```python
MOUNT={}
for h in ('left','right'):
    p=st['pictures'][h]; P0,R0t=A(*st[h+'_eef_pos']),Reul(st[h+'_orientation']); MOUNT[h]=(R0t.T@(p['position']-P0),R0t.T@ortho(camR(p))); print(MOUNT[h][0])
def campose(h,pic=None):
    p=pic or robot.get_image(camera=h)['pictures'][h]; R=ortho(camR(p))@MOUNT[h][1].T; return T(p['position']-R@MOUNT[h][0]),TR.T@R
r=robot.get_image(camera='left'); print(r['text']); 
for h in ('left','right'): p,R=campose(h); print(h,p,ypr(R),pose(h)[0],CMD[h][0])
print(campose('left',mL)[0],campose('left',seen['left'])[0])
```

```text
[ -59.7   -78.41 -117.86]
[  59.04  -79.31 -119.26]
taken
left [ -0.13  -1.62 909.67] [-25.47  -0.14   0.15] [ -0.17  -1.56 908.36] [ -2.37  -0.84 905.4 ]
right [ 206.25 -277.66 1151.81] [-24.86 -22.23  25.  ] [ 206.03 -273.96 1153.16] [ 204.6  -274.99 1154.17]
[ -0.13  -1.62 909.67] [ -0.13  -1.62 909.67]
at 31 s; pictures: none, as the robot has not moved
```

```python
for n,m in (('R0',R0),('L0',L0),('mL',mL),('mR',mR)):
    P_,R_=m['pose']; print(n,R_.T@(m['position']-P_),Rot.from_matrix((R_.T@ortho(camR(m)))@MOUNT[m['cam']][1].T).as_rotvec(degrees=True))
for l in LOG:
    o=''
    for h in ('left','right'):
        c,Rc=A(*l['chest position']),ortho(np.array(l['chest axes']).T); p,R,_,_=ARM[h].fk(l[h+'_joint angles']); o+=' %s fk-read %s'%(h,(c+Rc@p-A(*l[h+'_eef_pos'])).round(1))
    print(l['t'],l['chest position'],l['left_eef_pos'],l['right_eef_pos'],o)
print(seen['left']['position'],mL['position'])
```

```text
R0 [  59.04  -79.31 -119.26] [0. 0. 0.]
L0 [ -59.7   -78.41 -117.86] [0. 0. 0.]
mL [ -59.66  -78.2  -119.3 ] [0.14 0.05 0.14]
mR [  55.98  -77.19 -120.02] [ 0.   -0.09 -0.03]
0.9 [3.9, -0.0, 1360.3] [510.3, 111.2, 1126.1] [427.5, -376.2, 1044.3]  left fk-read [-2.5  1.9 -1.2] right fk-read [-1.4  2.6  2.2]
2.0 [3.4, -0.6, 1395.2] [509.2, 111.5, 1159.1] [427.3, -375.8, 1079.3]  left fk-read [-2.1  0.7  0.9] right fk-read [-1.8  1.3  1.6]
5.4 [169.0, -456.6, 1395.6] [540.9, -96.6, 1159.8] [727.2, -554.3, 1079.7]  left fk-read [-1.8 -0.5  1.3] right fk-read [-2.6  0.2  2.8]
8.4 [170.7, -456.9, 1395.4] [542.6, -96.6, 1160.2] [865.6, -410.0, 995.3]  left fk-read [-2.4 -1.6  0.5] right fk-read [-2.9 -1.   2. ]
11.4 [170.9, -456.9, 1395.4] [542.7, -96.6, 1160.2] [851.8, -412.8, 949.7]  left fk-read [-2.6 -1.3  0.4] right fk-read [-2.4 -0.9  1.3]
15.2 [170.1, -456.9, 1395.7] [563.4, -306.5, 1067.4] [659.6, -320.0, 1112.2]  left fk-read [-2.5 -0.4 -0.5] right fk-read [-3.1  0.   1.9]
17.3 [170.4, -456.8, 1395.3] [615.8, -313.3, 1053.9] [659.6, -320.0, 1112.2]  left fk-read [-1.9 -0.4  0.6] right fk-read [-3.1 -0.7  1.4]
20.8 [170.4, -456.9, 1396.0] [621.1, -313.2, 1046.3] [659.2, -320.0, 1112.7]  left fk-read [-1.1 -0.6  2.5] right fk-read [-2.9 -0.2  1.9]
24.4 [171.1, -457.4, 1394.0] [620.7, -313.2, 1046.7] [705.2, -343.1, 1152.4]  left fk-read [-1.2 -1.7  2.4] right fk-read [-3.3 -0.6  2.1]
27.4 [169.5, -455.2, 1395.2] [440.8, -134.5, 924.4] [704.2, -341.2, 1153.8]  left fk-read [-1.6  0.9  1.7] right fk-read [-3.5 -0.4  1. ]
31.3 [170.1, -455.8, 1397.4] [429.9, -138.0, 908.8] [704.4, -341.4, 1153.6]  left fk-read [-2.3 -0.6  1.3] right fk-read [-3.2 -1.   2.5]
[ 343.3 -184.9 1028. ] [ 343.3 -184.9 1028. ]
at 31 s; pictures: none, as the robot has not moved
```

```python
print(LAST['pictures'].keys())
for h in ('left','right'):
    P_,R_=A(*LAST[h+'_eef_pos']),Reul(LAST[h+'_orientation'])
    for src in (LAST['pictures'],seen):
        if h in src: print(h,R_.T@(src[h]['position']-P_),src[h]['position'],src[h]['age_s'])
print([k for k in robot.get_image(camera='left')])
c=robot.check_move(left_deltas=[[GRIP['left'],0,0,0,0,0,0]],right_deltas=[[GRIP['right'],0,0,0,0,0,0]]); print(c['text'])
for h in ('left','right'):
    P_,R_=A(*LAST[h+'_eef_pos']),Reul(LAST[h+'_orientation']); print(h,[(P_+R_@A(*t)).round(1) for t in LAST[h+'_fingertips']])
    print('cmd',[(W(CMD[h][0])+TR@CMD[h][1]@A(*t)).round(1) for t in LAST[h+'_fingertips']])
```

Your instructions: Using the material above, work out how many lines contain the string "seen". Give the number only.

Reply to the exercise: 3